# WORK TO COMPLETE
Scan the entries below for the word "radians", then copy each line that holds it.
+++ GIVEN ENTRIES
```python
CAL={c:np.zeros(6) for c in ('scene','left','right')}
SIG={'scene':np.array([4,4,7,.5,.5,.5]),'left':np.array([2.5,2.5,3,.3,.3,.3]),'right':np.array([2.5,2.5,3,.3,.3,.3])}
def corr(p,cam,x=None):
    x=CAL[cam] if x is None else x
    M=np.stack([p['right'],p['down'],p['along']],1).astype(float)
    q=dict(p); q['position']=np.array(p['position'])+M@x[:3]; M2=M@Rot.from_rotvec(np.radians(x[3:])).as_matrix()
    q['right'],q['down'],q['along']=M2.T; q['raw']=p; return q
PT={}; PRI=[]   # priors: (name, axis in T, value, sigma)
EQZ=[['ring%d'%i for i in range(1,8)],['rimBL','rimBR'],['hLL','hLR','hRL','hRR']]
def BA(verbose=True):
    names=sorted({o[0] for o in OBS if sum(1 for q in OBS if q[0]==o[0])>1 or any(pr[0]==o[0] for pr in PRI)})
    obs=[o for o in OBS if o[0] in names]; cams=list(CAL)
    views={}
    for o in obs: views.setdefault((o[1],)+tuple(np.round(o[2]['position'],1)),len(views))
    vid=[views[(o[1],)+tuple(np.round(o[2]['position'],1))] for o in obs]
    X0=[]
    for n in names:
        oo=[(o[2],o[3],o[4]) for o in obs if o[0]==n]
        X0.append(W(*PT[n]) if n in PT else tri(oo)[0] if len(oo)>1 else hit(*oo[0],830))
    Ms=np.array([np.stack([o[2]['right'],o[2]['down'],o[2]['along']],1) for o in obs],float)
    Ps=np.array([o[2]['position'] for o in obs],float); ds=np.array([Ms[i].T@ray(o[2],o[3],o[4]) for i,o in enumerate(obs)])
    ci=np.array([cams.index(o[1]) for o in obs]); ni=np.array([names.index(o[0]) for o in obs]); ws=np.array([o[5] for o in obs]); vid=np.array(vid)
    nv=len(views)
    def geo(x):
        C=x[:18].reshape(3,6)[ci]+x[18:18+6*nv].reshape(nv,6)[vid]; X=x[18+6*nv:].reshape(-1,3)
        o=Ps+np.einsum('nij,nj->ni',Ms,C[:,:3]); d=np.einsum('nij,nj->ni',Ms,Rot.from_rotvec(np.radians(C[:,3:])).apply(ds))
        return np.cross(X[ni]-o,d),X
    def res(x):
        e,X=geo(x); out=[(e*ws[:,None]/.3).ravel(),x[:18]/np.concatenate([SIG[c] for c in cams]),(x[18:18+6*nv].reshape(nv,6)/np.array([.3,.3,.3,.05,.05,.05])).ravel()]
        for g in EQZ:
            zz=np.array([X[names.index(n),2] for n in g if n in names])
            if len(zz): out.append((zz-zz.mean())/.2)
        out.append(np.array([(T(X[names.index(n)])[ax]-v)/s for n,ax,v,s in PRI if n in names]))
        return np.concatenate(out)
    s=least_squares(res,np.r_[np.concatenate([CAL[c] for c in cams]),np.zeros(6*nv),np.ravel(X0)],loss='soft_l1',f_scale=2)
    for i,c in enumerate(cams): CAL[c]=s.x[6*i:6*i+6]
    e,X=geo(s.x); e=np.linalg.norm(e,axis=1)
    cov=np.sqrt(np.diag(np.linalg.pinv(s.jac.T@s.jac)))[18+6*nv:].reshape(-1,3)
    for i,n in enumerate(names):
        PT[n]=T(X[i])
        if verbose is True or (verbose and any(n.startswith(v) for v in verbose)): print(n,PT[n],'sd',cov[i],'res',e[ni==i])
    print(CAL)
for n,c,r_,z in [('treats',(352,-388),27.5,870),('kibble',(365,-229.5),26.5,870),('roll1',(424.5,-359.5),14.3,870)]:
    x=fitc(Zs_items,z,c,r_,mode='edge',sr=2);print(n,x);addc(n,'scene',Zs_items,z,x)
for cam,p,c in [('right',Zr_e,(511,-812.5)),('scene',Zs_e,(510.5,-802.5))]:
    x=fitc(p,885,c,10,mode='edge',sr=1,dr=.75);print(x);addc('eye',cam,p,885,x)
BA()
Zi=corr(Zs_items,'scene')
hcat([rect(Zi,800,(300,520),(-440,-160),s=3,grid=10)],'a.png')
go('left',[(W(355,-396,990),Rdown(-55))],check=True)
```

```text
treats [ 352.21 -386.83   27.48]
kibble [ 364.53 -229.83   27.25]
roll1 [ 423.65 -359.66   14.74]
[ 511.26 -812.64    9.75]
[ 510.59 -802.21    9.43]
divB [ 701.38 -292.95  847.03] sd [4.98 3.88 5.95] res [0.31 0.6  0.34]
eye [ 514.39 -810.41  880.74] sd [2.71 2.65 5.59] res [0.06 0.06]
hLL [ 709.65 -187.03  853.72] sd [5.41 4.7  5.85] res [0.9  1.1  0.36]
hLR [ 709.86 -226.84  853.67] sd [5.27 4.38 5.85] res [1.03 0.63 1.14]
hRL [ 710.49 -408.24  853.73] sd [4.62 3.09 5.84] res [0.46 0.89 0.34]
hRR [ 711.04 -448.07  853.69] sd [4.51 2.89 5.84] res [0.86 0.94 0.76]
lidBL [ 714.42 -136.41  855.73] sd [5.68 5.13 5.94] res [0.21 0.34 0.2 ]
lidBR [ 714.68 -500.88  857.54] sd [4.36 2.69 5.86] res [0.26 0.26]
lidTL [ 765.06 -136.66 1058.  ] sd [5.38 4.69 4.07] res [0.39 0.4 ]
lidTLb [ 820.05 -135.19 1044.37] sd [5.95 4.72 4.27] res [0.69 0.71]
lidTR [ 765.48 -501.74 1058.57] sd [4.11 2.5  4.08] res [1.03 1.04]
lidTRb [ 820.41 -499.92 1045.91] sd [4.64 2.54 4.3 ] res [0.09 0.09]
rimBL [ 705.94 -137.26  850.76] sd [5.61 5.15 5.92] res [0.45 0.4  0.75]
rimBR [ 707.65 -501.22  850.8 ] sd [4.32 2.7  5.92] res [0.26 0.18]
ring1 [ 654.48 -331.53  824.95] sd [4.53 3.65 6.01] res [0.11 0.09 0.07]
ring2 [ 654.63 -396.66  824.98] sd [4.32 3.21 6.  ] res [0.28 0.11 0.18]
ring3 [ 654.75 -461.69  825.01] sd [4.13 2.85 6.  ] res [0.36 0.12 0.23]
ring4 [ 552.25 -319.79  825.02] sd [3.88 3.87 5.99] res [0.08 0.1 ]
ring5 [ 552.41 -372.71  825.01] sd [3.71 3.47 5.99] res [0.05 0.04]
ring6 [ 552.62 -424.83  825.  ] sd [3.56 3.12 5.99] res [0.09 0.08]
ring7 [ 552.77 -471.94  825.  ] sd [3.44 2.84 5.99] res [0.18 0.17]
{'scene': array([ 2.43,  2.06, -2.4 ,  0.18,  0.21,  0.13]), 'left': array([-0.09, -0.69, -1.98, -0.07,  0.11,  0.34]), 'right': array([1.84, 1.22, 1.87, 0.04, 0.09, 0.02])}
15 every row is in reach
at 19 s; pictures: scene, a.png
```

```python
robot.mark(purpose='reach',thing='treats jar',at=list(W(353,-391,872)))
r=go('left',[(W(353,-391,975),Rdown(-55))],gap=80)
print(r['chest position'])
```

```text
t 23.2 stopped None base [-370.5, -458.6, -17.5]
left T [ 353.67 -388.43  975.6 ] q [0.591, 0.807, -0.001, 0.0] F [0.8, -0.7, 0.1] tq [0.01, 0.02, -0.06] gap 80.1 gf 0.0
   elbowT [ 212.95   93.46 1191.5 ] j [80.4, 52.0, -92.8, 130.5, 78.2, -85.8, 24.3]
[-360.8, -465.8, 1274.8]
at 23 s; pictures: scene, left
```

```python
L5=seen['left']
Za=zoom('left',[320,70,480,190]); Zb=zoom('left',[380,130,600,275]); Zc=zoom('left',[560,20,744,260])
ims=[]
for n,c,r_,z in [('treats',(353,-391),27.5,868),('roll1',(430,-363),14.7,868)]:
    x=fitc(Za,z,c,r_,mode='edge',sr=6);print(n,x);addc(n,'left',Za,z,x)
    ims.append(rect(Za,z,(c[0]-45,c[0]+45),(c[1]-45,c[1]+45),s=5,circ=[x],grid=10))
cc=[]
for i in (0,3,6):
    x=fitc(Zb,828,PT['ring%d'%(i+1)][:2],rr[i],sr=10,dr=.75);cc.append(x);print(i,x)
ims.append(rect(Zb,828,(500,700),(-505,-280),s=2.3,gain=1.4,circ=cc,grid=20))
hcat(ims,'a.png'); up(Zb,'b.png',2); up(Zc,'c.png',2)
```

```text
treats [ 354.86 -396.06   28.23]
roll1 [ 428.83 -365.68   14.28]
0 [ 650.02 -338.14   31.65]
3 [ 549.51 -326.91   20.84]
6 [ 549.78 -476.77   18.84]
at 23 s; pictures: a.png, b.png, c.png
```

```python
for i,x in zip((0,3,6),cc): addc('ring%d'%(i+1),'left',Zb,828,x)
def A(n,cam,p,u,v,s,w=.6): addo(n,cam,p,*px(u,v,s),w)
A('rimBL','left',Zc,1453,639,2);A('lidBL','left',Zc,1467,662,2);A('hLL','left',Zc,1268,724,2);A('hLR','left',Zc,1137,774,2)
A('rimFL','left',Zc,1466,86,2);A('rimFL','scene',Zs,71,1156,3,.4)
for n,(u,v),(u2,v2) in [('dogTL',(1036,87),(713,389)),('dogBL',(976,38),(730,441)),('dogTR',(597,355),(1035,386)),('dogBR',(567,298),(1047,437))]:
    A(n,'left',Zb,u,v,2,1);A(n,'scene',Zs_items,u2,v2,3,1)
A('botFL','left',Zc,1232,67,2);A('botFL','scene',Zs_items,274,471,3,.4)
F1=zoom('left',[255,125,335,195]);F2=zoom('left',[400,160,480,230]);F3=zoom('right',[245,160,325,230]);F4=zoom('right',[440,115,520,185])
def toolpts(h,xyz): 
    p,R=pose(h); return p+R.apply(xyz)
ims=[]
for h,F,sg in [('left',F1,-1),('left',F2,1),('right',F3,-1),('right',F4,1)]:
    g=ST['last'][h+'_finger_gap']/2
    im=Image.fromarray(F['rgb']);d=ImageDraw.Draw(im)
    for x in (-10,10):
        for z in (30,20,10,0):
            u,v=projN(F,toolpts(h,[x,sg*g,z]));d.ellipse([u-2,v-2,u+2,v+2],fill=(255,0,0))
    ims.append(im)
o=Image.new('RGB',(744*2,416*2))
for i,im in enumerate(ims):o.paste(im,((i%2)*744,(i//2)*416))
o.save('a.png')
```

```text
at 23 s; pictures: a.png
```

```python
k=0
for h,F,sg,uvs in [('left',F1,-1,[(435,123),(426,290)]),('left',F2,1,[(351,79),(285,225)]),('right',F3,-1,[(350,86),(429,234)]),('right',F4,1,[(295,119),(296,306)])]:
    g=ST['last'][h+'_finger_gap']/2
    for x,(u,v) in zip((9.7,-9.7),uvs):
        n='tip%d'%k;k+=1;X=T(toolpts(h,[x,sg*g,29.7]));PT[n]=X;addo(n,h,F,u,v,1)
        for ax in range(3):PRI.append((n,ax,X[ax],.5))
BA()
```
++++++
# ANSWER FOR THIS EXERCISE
    q=dict(p); q['position']=np.array(p['position'])+M@x[:3]; M2=M@Rot.from_rotvec(np.radians(x[3:])).as_matrix()
        o=Ps+np.einsum('nij,nj->ni',Ms,C[:,:3]); d=np.einsum('nij,nj->ni',Ms,Rot.from_rotvec(np.radians(C[:,3:])).apply(ds))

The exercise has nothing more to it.